Davvero possiamo credere che escludendo alcune persone e riducendo così tali numeri si risolva il problema del lavoro? O non è più onesto, anche se più difficile, pensare che la crisi occupazionale sia riconducibile all’assenza di strategia, di qualificazione, di orientamenti? In tal senso sarebbe più lungimirante richiedere vere politiche industriali, pensieri approfonditi e concreti su nuovi piani di sviluppo sostenibile, sostenere che è legittimo misurare la politica nel momento in cui si sforza nell’accompagnare innovativi modi di costruire benessere e che questi nuovi modi non hanno solo motivazioni etiche e valoriali, ma sono la sola strada per poter immaginare un futuro possibile per tutti.

Il cervello ci spiega che i numeri dell’immigrazione non rappresentano alcuna ondata, nessun tentativo di occupazione (di cosa poi?), ma sono dati che stigmatizzano problemi recenti e lontani nel tempo che nulla hanno a che fare con gli sbarchi.

È la non capacità di governare inclusione che genera problemi. Pensiamo al dibattito sullo Ius soli. Stiamo parlando del 9,4% della popolazione scolastica (dati XXVII Rapporto Immigrazione Caritas-Migrantes) composta da alunni senza la cittadinanza italiana, e più del 60% di loro (dati MIUR 2018) sono bambini e bambine, ragazze e ragazzi nati in Italia.

Ridurre il campo dei diritti di garanzia è un’operazione pericolosa poiché sancisce la possibilità di negare libertà per alcuni: ora questi sono i migranti, domani i poveri, e poi?
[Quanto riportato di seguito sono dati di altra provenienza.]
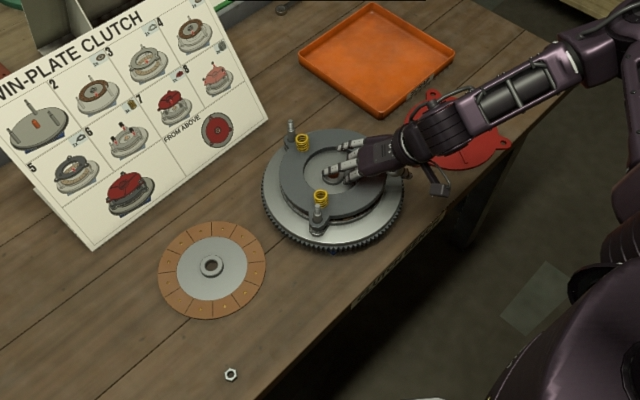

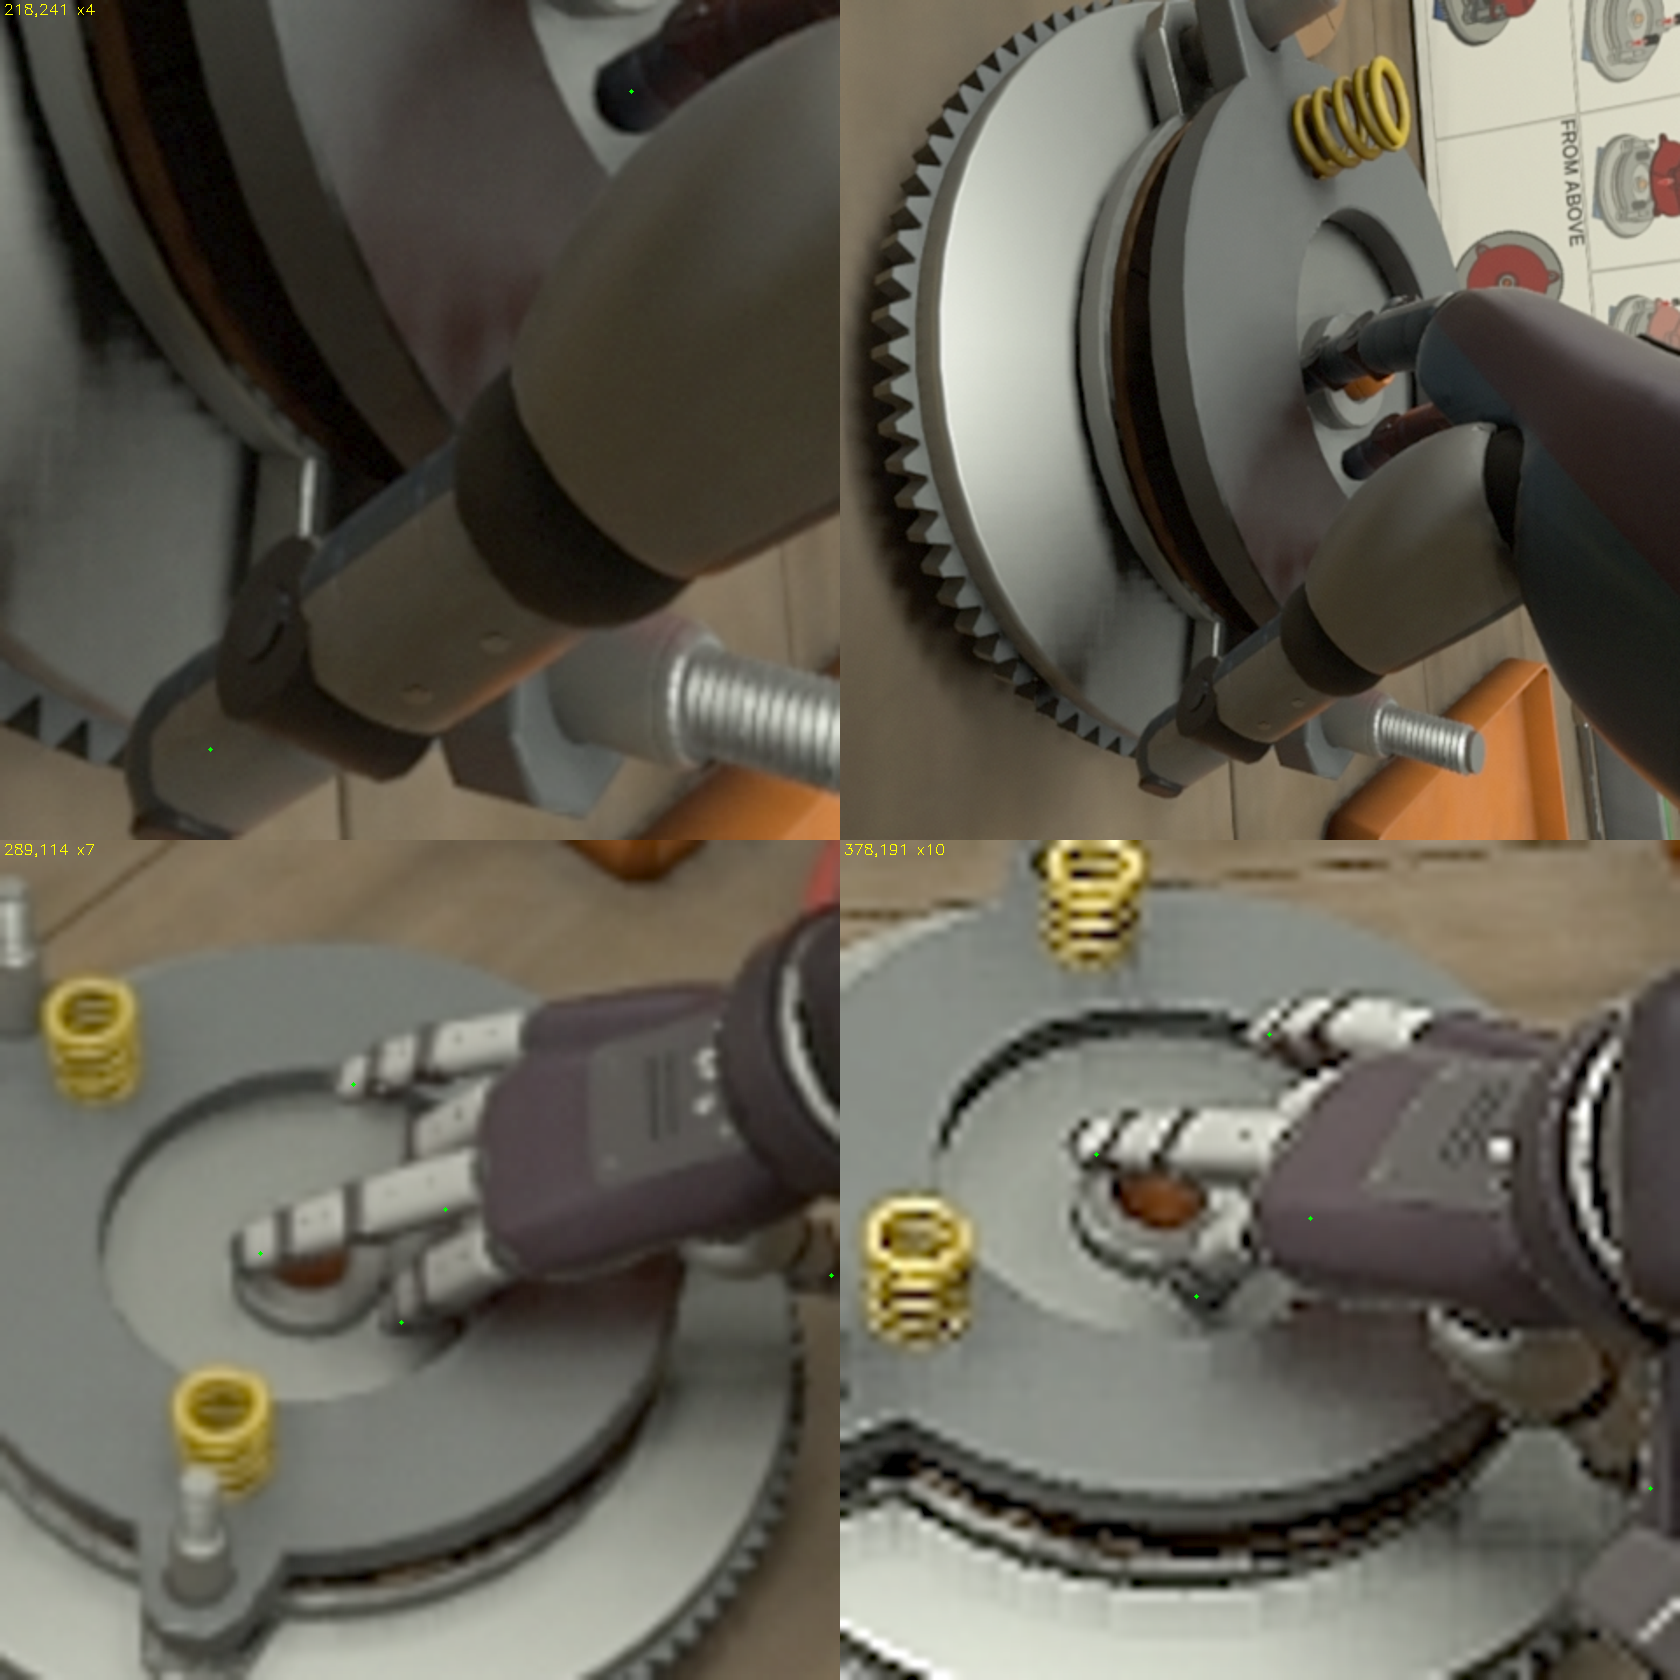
L’altra sera ero di turno in un dormitorio e ho assistito ad una devastante discussione tra senzatetto italiani e stranieri in cui i senzatetto italiani additavano gli altri quali causa del loro problema. Il ragionamento era chiaro e consisteva nell’affrancarsi dall’essere ultimi ed additare (e marginalizzare) qualcuno ritenuto più ultimo, affermando la propria legittimità ad avere più diritti e rafforzando l’idea che la diseguaglianza di diritti, e quindi di possibilità, sia un incontrovertibile status sociale naturale: io sto meglio se altri stanno peggio.

Questo è il raffinato risultato di una politica mediatica costruita ad arte, che ritengo deleteria e criminale, e che raggiunge obiettivi strumentali: costruisce insicurezza e paura, alimenta il disagio, distoglie la valutazione dei reali problemi, inibisce la voglia di partecipare, facilita le reazioni di pancia e rende il cuore incapace di orientare l’azione.